Stellenbosch University introduces Spanish to its curriculum

Stellenbosch University has introduced Spanish to its curriculum. Picture: Stellenbosch University / Facebook

Stellenbosch University has introduced Spanish to its curriculum. Picture: Stellenbosch University / Facebook

Published Feb 9, 2024


Stellenbosch University (SU) in the Western Cape, along with its Department of Modern Foreign Languages, announced on Friday it will be introducing Spanish to its curriculum, thanks to an agreement with the Spanish government.

The university signed a Memorandum of Understanding (MOU) with Spanish officials in December to formalise the establishment of a Spanish lectorate at the institution.

SU Rector and Vice-Chancellor, Professor Wim de Villiers said the collaboration marks a pivotal moment for cultural and education exchange.
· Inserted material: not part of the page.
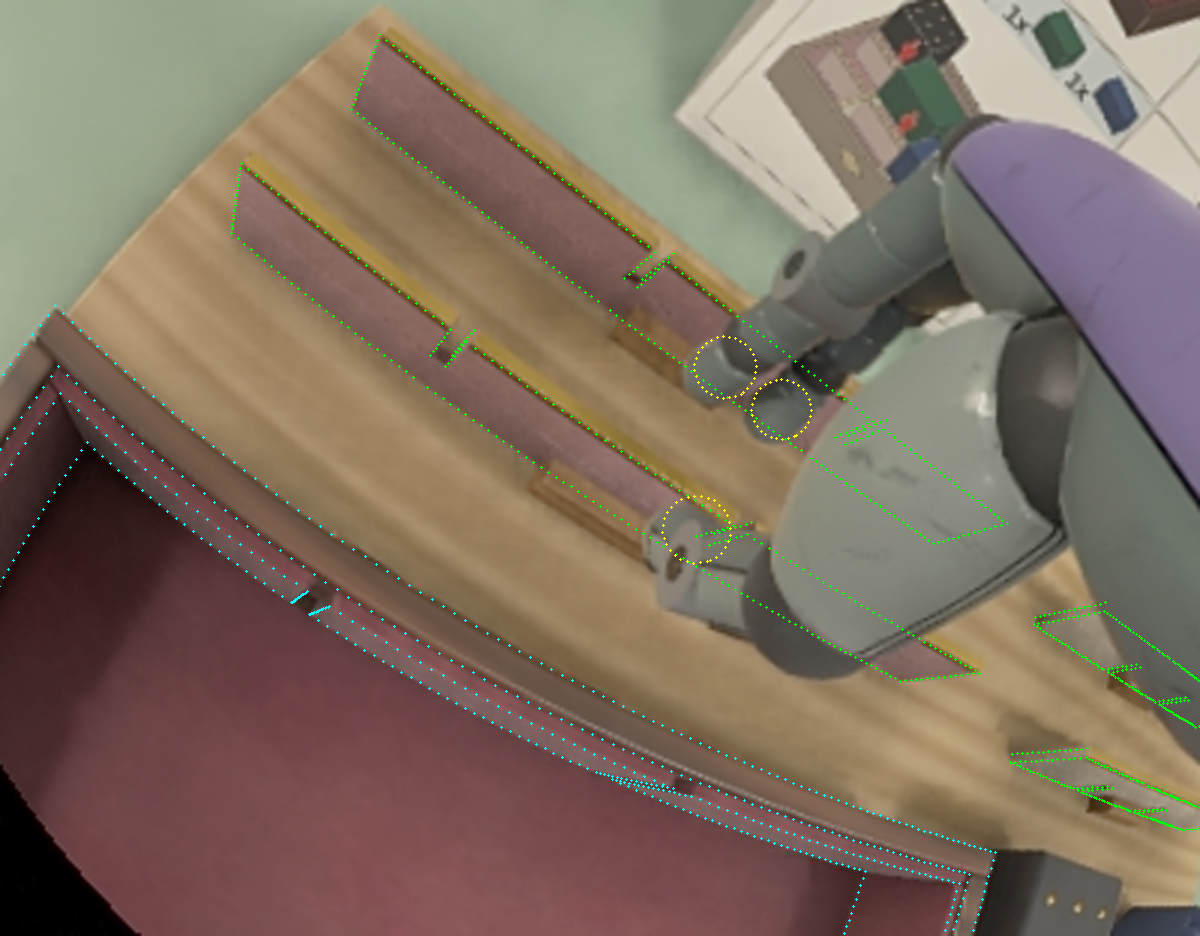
“This MOU aids SU in our goal to build networks and foster new partnerships across the globe.

“Learning Spanish opens doors to more than just another language; it also creates opportunities that encourage students to engage with the cultures of numerous Spanish-speaking countries in the world, from Europe to Latin America. This is a significant development for the Department of Modern Foreign Languages,” De Villiers said.

Consul General of Spain in Cape Town, Jesús Silva conveyed a message of gratitude and congratulations on behalf of the Spanish government.

“The signing of the Memorandum between Stellenbosch University and the government of Spain concludes a process of almost two years of work to establish a Spanish lectorate in this prestigious academic institution.

“It brings not only language, but also culture and arts from the Spanish-speaking world, a community of 500 million people – a wide window to more knowledge and intellectual richness,” Silva said.

The Spanish Ambassador to South Africa, Raimundo Robredo Rubio extended his gratitude to the university.

“This is an important contribution to strengthen our bilateral relationship. Very few universities in the world have been chosen this year to create a new lectorate, and Stellenbosch was one of them,” Rubio said.

Professor Catherine du Toit, the chairperson of Modern Foreign Languages at SU said incorporating Spanish into the department has been a lifelong dream.

She said Spanish is the second most spoken language globally as a mother tongue.

“It is crucial for students to engage with a language that has a widespread and growing influence on the global stage. In an era of globalisation, effective, authentic human communication is paramount,” Du Toit said.

She said there is economic significance of this collaboration.

“The Spanish-speaking world, particularly Latin America, is home to emerging economies. Proficiency in Spanish is an excellent ability for young graduates seeking opportunities in international business, trade, and collaboration. Knowledge of Spanish can be particularly beneficial for students interested in careers related to technology, especially in markets where Spanish is prevalent,” Du Toit said.

She said the integration of Spanish will not only focus on language proficiency, but also cultural diversity and contemporary literature.

“Contemporary Spanish literature reflects the diverse cultures and experiences within the Spanish-speaking world. Authors from different Hispanic countries contribute to a rich tapestry of narratives that resonate with modern readers,” Du Toit said.

The presence of a Spanish lecturer would enable the department to give more momentum to the existing public programme of Spanish evening classes at the university.

“Spanish literature and film will also feature in our future coursework MA in Comparative Literature. If all goes well, we hope to later include Spanish in our official undergraduate curriculum, aligning with the language’s global relevance, cultural diversity, and economic significance.

“As students and colleagues engage with the language, it will not only enhance their cultural and linguistic proficiency, but also position them for a competitive edge in the contemporary job market,” Du Toit said.